En la calma de mi vida, llegó un huracán. No fue uno de esos que anuncian con alertas meteorológicas o que se forman en el horizonte lejano. No. Este huracán se gestó en la quietud de mi rutina, irrumpiendo con la fuerza de un vendaval en mi corazón.
Alessandra. Solo su nombre era un susurro en mi corazón, un eco que resonaba en cada rincón de mi ser. Desde el momento en que la vi, supe que mi mundo ya no sería el mismo. Su sonrisa era un sol radiante en medio de la tormenta, su mirada, un faro en la oscuridad.
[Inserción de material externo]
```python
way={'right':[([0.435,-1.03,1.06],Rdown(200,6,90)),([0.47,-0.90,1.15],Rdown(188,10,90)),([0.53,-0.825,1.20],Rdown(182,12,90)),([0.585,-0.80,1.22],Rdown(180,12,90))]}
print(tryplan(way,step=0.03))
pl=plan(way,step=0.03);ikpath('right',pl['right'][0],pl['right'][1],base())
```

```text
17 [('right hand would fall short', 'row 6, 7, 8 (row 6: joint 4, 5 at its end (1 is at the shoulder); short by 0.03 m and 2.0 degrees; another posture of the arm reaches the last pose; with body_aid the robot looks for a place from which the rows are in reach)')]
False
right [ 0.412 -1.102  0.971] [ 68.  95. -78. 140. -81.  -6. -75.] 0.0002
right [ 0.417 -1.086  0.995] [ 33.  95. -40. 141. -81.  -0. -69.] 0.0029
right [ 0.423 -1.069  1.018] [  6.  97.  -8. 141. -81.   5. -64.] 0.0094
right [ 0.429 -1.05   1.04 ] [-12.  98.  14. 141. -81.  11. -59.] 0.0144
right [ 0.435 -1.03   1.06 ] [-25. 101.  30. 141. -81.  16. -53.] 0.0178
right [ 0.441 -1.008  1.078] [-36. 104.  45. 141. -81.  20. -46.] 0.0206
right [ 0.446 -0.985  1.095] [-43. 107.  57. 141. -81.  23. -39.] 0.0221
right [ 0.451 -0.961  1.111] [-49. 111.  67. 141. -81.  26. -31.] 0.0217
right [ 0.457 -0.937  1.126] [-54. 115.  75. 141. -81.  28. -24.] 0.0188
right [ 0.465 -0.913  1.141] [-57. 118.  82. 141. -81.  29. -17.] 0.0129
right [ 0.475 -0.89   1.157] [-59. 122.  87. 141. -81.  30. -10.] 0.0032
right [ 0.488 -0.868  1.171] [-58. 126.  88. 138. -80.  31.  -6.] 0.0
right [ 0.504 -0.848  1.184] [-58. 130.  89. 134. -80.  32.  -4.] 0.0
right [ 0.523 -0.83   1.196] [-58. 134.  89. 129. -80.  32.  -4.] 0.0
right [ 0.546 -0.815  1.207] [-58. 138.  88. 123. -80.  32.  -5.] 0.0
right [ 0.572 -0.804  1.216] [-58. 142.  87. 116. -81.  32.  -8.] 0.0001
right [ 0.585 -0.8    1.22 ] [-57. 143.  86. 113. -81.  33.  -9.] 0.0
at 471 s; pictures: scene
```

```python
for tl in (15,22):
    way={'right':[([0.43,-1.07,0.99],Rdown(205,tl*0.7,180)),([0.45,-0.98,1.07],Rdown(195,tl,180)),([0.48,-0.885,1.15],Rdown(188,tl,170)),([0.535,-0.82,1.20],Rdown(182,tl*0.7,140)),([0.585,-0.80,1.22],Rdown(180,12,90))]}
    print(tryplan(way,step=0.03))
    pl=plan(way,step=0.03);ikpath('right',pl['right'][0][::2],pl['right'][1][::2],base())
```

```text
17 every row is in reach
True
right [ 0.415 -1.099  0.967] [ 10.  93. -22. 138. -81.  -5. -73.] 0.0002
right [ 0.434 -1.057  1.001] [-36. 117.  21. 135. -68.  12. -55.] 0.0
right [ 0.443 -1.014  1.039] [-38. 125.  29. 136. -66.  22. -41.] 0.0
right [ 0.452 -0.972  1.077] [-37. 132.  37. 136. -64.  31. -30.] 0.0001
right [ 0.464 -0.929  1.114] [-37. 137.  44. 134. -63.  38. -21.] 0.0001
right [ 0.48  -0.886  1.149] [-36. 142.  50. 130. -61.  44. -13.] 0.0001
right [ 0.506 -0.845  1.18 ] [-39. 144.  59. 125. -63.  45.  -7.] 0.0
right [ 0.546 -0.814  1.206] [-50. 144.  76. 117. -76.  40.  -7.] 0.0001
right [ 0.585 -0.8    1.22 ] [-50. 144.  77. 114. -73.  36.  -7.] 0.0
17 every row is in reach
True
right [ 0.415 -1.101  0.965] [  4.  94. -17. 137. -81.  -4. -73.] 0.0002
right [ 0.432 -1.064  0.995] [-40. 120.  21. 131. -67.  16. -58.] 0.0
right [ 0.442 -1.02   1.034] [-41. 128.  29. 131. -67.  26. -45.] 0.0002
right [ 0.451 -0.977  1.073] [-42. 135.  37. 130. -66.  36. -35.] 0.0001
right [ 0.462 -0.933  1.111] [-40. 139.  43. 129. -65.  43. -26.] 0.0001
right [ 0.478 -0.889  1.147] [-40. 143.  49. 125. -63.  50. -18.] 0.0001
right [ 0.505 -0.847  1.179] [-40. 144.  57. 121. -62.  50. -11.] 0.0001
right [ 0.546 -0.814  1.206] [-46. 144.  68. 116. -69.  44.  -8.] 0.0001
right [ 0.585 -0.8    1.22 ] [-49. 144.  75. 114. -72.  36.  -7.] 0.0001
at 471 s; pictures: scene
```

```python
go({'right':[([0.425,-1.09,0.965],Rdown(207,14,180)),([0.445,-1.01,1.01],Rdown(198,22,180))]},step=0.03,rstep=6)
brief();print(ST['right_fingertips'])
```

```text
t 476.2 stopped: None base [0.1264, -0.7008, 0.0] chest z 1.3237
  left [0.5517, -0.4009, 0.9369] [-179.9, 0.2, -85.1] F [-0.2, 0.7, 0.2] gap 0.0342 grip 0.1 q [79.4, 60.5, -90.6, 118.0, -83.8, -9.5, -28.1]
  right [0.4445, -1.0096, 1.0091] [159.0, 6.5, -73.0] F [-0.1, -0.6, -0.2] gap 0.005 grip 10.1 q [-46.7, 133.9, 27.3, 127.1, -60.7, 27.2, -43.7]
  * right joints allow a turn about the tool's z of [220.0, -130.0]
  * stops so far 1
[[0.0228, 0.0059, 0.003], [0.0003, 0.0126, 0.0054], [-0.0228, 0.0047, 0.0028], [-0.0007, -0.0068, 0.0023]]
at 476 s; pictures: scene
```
Ella era puro fuego, una bomba de emociones que incendiaba todo a su paso con solo rozar sus labios. Cada vez que nos encontrábamos era como un caos delicioso, donde sus risas me volaban la cabeza y su pasión me envolvía como una manta caliente.
Pero así como un huracán puede ser destructivo, también puede ser redentor. Alessandra arrasó con mis miedos, derribó mis barreras y me mostró la belleza de la vulnerabilidad. En su presencia, me sentí libre para ser quien realmente era, sin temor al juicio ni a la tormenta que se desataba dentro de mí.
Ahora, mientras contemplo el horizonte donde el cielo se encuentra con el mar, entiendo por qué los huracanes llevan nombres de personas. Porque Alessandra fue mi huracán, mi fuerza y mi calma en medio de la tempestad.